Ask the Experts | Renewal

What to do with stale, unloved art and antiques

It’s a common problem—that inherited antique dining set or that painting you bought fresh out of grad school, it just doesn’t seem to satisfy your aesthetic the way it used to. Our personal attachment to the art and antiques we own sometimes loses its luster, even when the piece maintains its good condition. While we may simply outgrow an item’s style or functionality, more often than not, art and antiques warrant a second chance. Local experts deal with this situation all of the time and have a number of suggestions for reviving your love.

“Art and antiques are usually cherished because they are strongly connected to memories and emotions,” says Valerie Legras, founder and principal designer at Valerie Legras Atelier. “Finding ways to breathe fresh life into pieces is key to reconnecting and restoring that enjoyment.”

Blake Erskin, NCIDQ and managing partner of Shotgun Design Group says when people fall out of love with their belongings, it’s usually because it no longer feels new to them. Managing Partner Amanda Connolly agrees. She notes that you can get used to seeing an object in one place and in one light and eventually feel the need for change. Of course, sometimes the pieces weren’t cherished to begin with — they were simply inherited and don’t really fit into your design plan.

When asked what designers do in their own homes when they run into this dilemma, most designers start by moving things around. Connolly has an antique dresser that first lived in her master and guest bedrooms, but when she moved from a 1903 Victorian to a 1960s colonial, it seemed out of place.

“Instead of letting it go for something new, I found a new life for it in my entry foyer flanked by two midcentury arm chairs and a collection of art pieces that I have acquired through the years,” says Connolly. “I love it there and how my antiques from various decades work together with an otherwise far more modern wallpaper.”

In addition to moving the piece to a new space, Valerie Legras recommends reframing art, reupholstering fabric and changing hardware as the first changes explore. If those don’t do the trick, try consulting a designer, artist, or craftsman and see if a fresh pair of eyes can identify new potential.

“Also, take the surroundings of a piece into consideration. Painting a room another color or incorporating an accent wall can completely change the look of the items in a space,” says Legras.

“Make it vibrant,” Legras says. “For example, if you have a big antique mirror, try hanging it on a wall with a bold, modern wallpaper. The unexpected pairing will make the mirror seem new again.”

Legras takes the same approach with upholstery, occasionally using contemporary, audacious fabrics on old furniture pieces.

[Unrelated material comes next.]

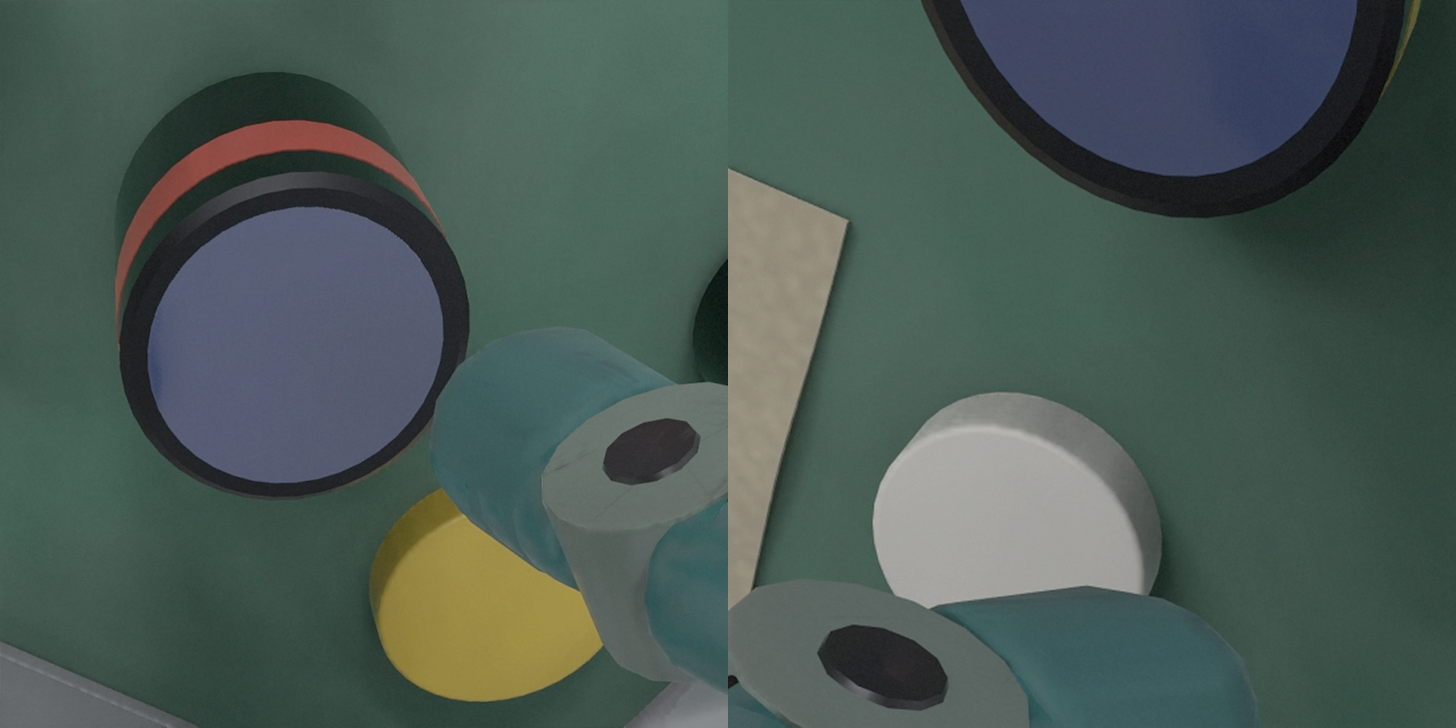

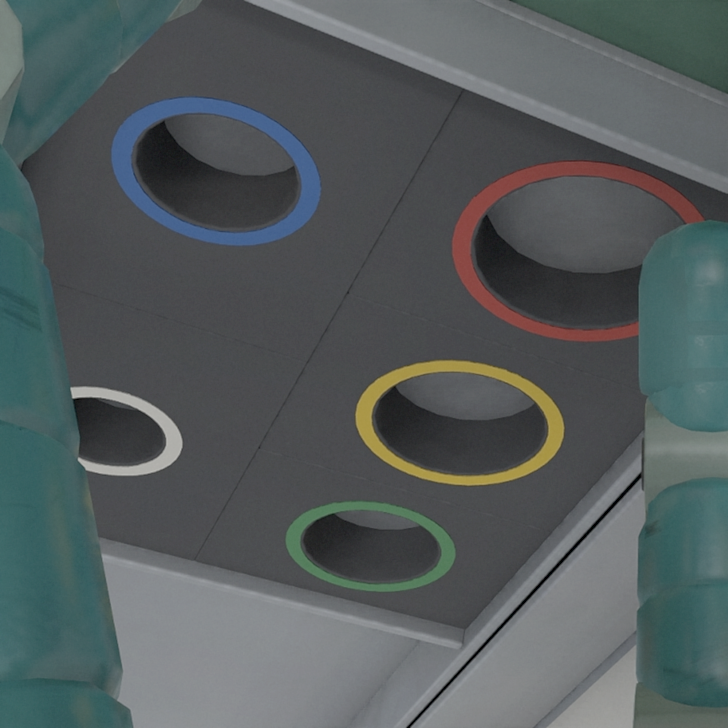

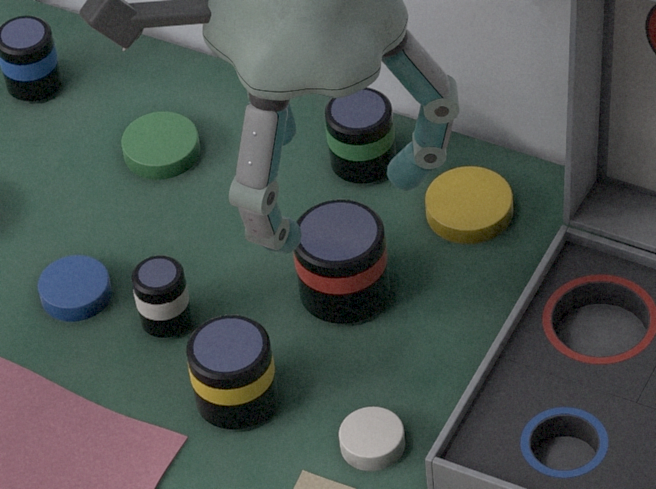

At Sylvia T. Designs LLC, owner and artist Sylvia Thompson-Dias will often refinish a piece of furniture. To revitalize a classic look or make a piece more contemporary, she recommends adding a new finish or a touch of gilding to liven it up. She notes that changing your lighting can make a huge a difference as well. Just making subtle changes can sometimes be all you need to fall in love with an item all over again.

Penny Francis, principal pesigner and CEO of Eclectic Home, likes to use juxtapositions to breathe new life into antiques and art.

“To renew interest, always try pairing an antique with a modern piece of art or a classic piece of art with a very modern piece of furniture,” says Francis. “Baroque with modern — the juxtaposition in these total opposites create interest and conversation.”

According to Francis, one of the easiest ways to update artwork is with a new frame. Putting an ornate frame on a piece of artwork that had a streamlined, minimal frame will change the statement it makes, and vice versa. Similarly, an easy way to breathe life into antique furniture is to repaint it or simply change the hardware.

And what to do when the love lost is still … well, lost?

“I have found that struggling to include a piece that is affecting the entire design and feel of the environment means it is time to say goodbye,” says Francis.

When an object is a family heirloom, design experts recommend trying to keep the piece within the family. When that’s not the case, Lydia Blackmore, decorative arts curator at The Historic New Orleans Collection recommends getting a condition assessment and value appraisal done.

“If you are really contemplating getting rid of an object through sale or donation, understanding its value is important,” says Blackmore. “An appraiser can help you research your object and see how it fits in the current marketplace.”

When you find out more about the piece, you may find yourself falling back in love.

If you have a piece that may have historical value, Blackmore says not to hesitate to reach out to your local museum. When talking to a curator, she recommends having a general idea of its age, when and how it was first acquired by your family, who has owned it between the original owners and yourself (its “provenance”), and why you think it is historically significant.

“Even if an object doesn’t fit our collecting parameters, I am always excited to see new things,” says Blackmore.

If your unloved antiques and art are not museum quality or perhaps already on display, Blake Erskin recommends considering a donation or sale. When looking to sell, contact an estate sale company or auction house to gather information.

“If the client is wanting to donate the piece, Bridge House, Grace House or Habitat for Humanity are good options,” he says.

First, though, try giving your love a second chance. The adventure into reviving an item may just be the start to a whole new relationship. And never hesitate to call in the experts — the eyes of a designer may be all the therapy you need to restore your art/antique relationship.